After adopting Shopify, the company experienced 10 times the revenue growth and a 25% increase in the average order's value. Rob also attributes the company's significant growth to social media marketing and PR. The company deployed tactics such as offering one-on-one video chats and hosting a 40-minute live game show via Instagram during which viewers could win sofas and other prizes. Since nondurable goods, like furniture, often require additional research on the part of the customer, talking to prospects directly can help them decide to purchase.
5. Jono Pandolfi Designs
Jono Pandolfi Designs, founded by brothers Jono and Nick Pandolfi, produces handmade ceramic dishware for personal kitchens and restaurants. Since 2017, the company has grown from six employees to a team of 25 and become a seven-figure business.
Jono Pandolfi Designs operates as a B2B and B2C company, serving both the hospitality and dinnerware industries. The company's strategy involves a direct-to-consumer model for B2C, selling products at a higher price to consumers, which allows it to sell at a lower price to its hospitality clients.
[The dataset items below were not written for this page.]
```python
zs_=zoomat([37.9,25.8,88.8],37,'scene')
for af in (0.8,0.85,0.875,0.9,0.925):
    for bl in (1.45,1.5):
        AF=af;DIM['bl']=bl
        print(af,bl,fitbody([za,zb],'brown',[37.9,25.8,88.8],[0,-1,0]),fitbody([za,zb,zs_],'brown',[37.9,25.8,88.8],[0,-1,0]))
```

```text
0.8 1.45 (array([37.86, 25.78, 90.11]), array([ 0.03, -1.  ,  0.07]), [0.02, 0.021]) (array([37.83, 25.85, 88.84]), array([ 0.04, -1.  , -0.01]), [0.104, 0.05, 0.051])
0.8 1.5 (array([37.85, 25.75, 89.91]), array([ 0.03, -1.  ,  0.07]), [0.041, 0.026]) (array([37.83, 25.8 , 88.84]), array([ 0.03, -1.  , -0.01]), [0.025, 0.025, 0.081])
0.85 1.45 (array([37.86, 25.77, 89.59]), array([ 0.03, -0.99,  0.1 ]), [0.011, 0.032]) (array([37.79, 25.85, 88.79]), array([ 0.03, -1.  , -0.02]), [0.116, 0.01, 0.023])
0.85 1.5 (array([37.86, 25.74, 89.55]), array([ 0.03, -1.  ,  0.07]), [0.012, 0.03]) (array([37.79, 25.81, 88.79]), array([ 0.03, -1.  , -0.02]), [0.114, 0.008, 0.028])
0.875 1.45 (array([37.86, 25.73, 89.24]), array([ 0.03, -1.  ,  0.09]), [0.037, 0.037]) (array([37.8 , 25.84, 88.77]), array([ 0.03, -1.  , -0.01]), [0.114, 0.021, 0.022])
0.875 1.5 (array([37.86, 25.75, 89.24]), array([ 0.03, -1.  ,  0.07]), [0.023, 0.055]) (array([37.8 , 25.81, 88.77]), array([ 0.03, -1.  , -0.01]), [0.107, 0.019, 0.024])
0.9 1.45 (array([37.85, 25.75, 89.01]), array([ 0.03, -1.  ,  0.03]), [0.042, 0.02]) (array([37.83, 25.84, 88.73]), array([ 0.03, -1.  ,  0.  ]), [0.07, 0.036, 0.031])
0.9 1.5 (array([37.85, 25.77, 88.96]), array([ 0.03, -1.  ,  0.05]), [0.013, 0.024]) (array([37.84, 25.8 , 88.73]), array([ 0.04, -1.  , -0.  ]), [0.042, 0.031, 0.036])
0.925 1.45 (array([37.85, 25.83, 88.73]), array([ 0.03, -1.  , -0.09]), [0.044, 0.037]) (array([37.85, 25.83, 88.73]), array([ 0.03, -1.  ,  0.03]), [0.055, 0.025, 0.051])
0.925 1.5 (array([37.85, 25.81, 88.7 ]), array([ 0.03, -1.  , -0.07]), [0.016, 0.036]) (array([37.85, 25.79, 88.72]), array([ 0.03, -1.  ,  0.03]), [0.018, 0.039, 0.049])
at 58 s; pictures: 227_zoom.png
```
By serving two different channels, the company safeguards itself somewhat against economic impacts that might affect one target audience but not the other.
Consumer durables FAQ
What are the four main types of consumer products?
The four main types of consumer products are convenience products, shopping products, specialty products, and unsought products.
What are examples of durable goods?
Examples of durable goods include home appliances, consumer electronics, motor vehicles, furniture pieces, sports equipment, and textiles—all items that last multiple years.
Why are consumer durable goods important?
Durable goods retain their value longer than nondurable goods and their sales support the economy. Their consumption also serves as a reliable indicator of the country's economic state.